Since 1980, U.S. energy efficiency investments have prevented a 60% increase in energy consumption and carbon emissions, according to the Energy Efficiency Impact Report. The report - compiled by the American Council for an Energy Efficient Economy, Alliance to Save Energy, and The Business Council for Sustainable Energy in partnership with a number of energy organizations, including the U.S. Green Building Council - examines the impact of energy efficiency policies and other tools on overall energy use over a number of sectors, including the built environment.

According to the report’s findings, investments in energy efficiency account for half of the carbon dioxide emissions reductions in the power sector since 2005. Today, energy efficiency programs and industries employ an estimated 2.3 million Americans, or 40% of the entire energy sector. Almost three-fourths of these workers are employed by small businesses.
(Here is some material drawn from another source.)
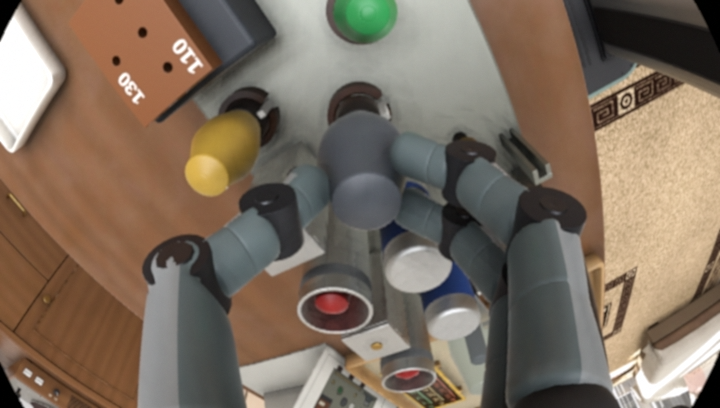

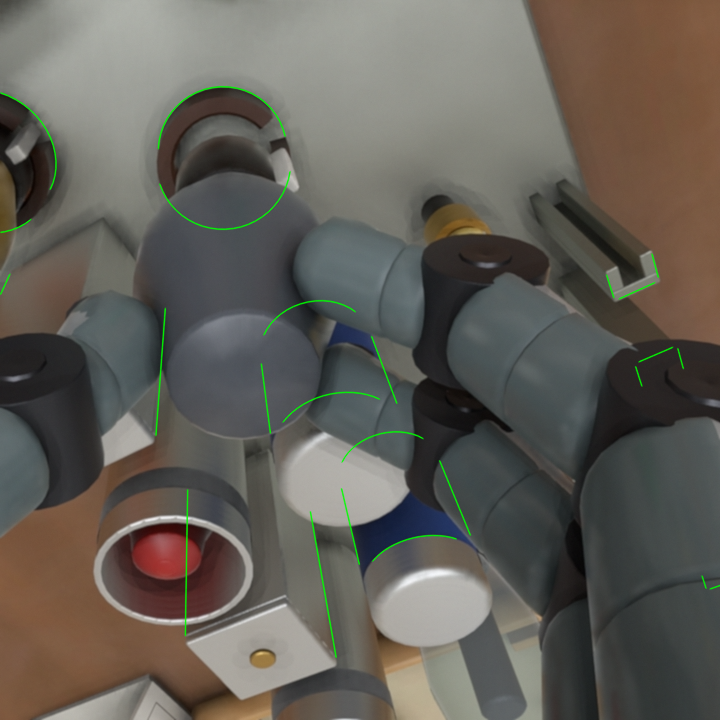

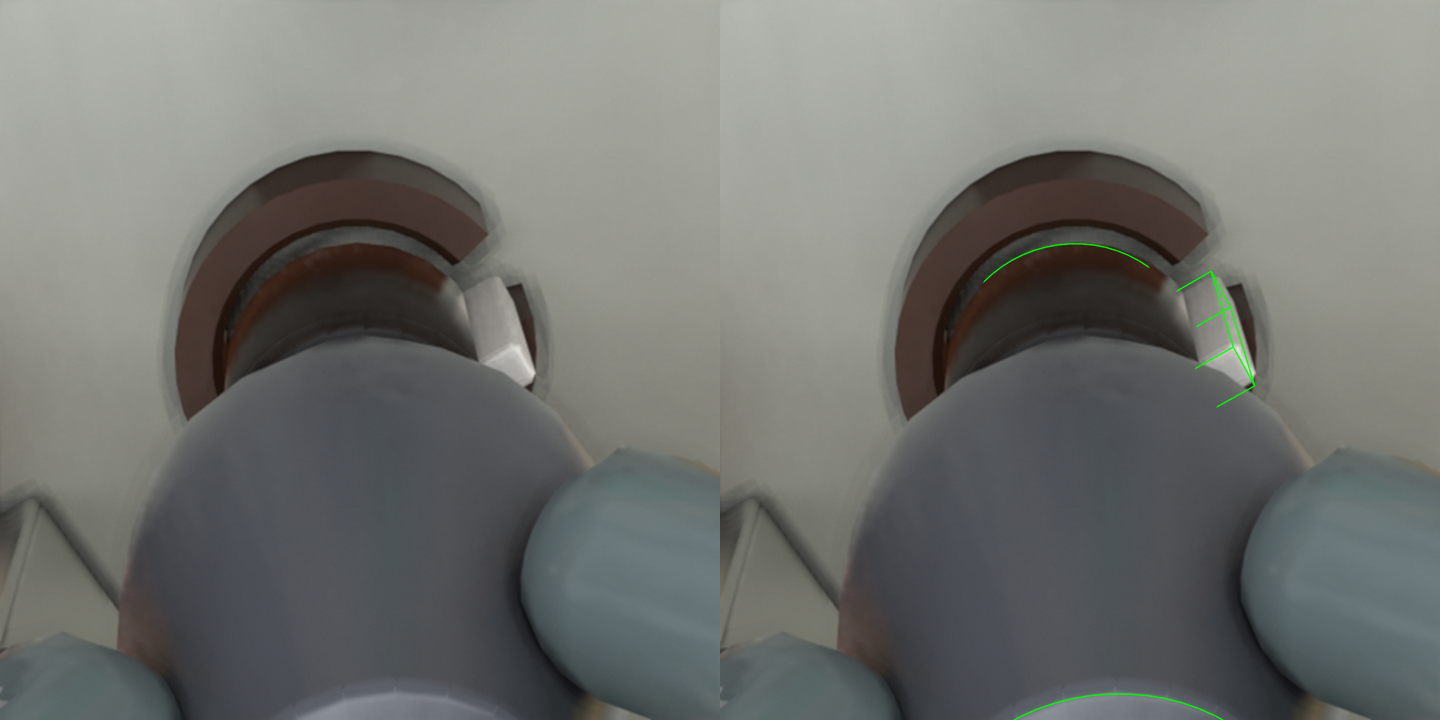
Six policy initiatives in particular – fuel economy standards, appliance and equipment standards, ENERGY STAR, utility sector efficiency programs, building energy codes, and federal research and development – have saved an estimated 25 quadrillion BTUs of energy in 2017 alone, or the equivalent of 23% of U.S. energy use.

The evolution of model building energy codes has reduced covered energy use in buildings by more than 40% since 1980, and are expected to save $126 billion in energy costs and 12 quads of primary energy use between 2010 and 2040. In the residential built environment, energy use per household has fallen by approximately 16% between 2001 and 2018.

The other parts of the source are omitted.